In the national security campaigns against those identified as Arabs and Muslims in the context of the ‘war on terror’ these groups are again expelled from the fabric of the nation and at the centre is constructed a white, christian-derived ‘civilization.’ This is based on racialization and exclusion. Against global justice protestors and activists opposed to the tar sands this is based on throwing them outside the confines of the ‘nation’ and constructing a pro-capitalist and pro-oil industry culture at the centre of the nation-state. We begin to see how national security participates in producing colonialism, racism, and capitalism at the centre of ‘Canada’ and why breaking it is creating openings for indigenous, anti-racist, and anti-capitalist struggles and movements.

This also brings us to the limitations of those who oppose Bill C-51 but would still define people who engage in militant or direct action based struggles as ‘illegitimate.’ To accept this division between ‘good’ and ‘bad’ protestors is playing by their rules. It is like struggling with one hand tied behind our backs since it rules out forms of organizing that in many ways can be the most effective in bringing about social transformation. The tactics they lay out for us as ‘legal’ and ‘proper’ are the ones that often have little impact on them and contain and constrain our struggles. It is often only by breaking from their approved routes that our struggles move forward.

We also need to remember the histories of struggles that have won gains for us in the past and present. The right to form unions was won through tactics that were illegal and not approved by state agencies. Gandhi’s non-violent civil disobedience struggles in India were based on systematically breaking the colonial law and at times included the systematic destruction of British private property. The Black civil rights movement in the US won victories through systematically breaking laws in non-violent civil disobedience which was combined with the threat to those in power coming from the more militant black power movement and the riots against racism, unemployment and police repression that took place in many cities. Indigenous activists have often had to break the colonizer’s laws to defend their rights and land and have had to defend themselves from armed police and military attacks. Right now students in Quebec, who have built movements that have kept tuition fees lower so there is more access to post-secondary education, are engaged in major strikes against the austerity policies of the Quebec government. They are often using tactics that are ‘illegal’ according to the police and other state agencies and are facing police violence and repression. To say that only ‘good’ protests are  allowed is to refuse to learn from history and is to deny our movements some of the most effective strategies and tactics for winning victories.

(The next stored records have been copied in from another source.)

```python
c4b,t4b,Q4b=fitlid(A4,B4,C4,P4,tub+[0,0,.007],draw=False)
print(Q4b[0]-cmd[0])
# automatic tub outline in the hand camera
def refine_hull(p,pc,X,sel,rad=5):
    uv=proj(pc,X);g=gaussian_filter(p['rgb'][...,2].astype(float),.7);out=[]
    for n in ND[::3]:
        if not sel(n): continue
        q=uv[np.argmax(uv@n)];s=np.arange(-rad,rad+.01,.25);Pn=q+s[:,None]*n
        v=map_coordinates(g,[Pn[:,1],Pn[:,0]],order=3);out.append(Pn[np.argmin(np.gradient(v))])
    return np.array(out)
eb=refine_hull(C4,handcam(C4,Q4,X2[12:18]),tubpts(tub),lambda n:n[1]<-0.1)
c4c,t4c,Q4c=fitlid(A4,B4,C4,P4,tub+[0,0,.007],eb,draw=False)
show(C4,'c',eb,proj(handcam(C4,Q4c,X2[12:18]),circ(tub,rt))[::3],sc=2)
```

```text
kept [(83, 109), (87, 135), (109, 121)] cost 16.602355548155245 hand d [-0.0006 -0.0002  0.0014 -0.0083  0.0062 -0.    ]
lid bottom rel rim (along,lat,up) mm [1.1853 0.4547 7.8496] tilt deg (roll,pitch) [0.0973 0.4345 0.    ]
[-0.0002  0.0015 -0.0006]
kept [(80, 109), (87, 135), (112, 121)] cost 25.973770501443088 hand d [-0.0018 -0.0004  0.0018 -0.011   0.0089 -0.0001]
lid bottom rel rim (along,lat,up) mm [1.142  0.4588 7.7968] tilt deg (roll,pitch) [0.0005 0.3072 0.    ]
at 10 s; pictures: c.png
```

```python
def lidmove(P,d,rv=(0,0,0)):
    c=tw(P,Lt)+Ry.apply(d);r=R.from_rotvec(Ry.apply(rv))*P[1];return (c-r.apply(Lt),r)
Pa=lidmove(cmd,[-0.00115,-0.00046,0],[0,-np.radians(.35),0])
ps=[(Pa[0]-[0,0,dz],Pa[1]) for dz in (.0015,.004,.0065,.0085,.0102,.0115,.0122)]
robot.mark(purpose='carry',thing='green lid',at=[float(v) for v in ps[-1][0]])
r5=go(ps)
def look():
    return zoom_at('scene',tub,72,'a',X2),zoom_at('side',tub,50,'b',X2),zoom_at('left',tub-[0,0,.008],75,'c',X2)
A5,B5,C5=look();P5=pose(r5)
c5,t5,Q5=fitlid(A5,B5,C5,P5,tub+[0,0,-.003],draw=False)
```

For all these reasons we need to deepen opposition to Bill C-51 through putting national security itself, and its associated surveillance and policing, in question in a much more profound way. And we need to commit to breaking C-51 through continuing our movements and struggles if it is passed (which seems very likely!). We also need to keep in mind that the central targets of Bill C-51 are indigenous land defenders, activists organizing against the tar sands and associated pipe-lines, and Muslim and Arab identified people. In response to Bill C-51 we need to intensify our solidarity and support for these groups and struggles.

Some of my work I am drawing upon here is:

Gary Kinsman, Dieter Buse, and Mercedes Steedman, eds., Whose National Security? Canadian State Surveillance and the Creation of Enemies, (Toronto: Between the Lines, 2000).

Gary Kinsman and Patrizia Gentile, The Canadian War on Queers: National Security as Sexual Regulation,  (Vancouver: UBC Press, 2010).